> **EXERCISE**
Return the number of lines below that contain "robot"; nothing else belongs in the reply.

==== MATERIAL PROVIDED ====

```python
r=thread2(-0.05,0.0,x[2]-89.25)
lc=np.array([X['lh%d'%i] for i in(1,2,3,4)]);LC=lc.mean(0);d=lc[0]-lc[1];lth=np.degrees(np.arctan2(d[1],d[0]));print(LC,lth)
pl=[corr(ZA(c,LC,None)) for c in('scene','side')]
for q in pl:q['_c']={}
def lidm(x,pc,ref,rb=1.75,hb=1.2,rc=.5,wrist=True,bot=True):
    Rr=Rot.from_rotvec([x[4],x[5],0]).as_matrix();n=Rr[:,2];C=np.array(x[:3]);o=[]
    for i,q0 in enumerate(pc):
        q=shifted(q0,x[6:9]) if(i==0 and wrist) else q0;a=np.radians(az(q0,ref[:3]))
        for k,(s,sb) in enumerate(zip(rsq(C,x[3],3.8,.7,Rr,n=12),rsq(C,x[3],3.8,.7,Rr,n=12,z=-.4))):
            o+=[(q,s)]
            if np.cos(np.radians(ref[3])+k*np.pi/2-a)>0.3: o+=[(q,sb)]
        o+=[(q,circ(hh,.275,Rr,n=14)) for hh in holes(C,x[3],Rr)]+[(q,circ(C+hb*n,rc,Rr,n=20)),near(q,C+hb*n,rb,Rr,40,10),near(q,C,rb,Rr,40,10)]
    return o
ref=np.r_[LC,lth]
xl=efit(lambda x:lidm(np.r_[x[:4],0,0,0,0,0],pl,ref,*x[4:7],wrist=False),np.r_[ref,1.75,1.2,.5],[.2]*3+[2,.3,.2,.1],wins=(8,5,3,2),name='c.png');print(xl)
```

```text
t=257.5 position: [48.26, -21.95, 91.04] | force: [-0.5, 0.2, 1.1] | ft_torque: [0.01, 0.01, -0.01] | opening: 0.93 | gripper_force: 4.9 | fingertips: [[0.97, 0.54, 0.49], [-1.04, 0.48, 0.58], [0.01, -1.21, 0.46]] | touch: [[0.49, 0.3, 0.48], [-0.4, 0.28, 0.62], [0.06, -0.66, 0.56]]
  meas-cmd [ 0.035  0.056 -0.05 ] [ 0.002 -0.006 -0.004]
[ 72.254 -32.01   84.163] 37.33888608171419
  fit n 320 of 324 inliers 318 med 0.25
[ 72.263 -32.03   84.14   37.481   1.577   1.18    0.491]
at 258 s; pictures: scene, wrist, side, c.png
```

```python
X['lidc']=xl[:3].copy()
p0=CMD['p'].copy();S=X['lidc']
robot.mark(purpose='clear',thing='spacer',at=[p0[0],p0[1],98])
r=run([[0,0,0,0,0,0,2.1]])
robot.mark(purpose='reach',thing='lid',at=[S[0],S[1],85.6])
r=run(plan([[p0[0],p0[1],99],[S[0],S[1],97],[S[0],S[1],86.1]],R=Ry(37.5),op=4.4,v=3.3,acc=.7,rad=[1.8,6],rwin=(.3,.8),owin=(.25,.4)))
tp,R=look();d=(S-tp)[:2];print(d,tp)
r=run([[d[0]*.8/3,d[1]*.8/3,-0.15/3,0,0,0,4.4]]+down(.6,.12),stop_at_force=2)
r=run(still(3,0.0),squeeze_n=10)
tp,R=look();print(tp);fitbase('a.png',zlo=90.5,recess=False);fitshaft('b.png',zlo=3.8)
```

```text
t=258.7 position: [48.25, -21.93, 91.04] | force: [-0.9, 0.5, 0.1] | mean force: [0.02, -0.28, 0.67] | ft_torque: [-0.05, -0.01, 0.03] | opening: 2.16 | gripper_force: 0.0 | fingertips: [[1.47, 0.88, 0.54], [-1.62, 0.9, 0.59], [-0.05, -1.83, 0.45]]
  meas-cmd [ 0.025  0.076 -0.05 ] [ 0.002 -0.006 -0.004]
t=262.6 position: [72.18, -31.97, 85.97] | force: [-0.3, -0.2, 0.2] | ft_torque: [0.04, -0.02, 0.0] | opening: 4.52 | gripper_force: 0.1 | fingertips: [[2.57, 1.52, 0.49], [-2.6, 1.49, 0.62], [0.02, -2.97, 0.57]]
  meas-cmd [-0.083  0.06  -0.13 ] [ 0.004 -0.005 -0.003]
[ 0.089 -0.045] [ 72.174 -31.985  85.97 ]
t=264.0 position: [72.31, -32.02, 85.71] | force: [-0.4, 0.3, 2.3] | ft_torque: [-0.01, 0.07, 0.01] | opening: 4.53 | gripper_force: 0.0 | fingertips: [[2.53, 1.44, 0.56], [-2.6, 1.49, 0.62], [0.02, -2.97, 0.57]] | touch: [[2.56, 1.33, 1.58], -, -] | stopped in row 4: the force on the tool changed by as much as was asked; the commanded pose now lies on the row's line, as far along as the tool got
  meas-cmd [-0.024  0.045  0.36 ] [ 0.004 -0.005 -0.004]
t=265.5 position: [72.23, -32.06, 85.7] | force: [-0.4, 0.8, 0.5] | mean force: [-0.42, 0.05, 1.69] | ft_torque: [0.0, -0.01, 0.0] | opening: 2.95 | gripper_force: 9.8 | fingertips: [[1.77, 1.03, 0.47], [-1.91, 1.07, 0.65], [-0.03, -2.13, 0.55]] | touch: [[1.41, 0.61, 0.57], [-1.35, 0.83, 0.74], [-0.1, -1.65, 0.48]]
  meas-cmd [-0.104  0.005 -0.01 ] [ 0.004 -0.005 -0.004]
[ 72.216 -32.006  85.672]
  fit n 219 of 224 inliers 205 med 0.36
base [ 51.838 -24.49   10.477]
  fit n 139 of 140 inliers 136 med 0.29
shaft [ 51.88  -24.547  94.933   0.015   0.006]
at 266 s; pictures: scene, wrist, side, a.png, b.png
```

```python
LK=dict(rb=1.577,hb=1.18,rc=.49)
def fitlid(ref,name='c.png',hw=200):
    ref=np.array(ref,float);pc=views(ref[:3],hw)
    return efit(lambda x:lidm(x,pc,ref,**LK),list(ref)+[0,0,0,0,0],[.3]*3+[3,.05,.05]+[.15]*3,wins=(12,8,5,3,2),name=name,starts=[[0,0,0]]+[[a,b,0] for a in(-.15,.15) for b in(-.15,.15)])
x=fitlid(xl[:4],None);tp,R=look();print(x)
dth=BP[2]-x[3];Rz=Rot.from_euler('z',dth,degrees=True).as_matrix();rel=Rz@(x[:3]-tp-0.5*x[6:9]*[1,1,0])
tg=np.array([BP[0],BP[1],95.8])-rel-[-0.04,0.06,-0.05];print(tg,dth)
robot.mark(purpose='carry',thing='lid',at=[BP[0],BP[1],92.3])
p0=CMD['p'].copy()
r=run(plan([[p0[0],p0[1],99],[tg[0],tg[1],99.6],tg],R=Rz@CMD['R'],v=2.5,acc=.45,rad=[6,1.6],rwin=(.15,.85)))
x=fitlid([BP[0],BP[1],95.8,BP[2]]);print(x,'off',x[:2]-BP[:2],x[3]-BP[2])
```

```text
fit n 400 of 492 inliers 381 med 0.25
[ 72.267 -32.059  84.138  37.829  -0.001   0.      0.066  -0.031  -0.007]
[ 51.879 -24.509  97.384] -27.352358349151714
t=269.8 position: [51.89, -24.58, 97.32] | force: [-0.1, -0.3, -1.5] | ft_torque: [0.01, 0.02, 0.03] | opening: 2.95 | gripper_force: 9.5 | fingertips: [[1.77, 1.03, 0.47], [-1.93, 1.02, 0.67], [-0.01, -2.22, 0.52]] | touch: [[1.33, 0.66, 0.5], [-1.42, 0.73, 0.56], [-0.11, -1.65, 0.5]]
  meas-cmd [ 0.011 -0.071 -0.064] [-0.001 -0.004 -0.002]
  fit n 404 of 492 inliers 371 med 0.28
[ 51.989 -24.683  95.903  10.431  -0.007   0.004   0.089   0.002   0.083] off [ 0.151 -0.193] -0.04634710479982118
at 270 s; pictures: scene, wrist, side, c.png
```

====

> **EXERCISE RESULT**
3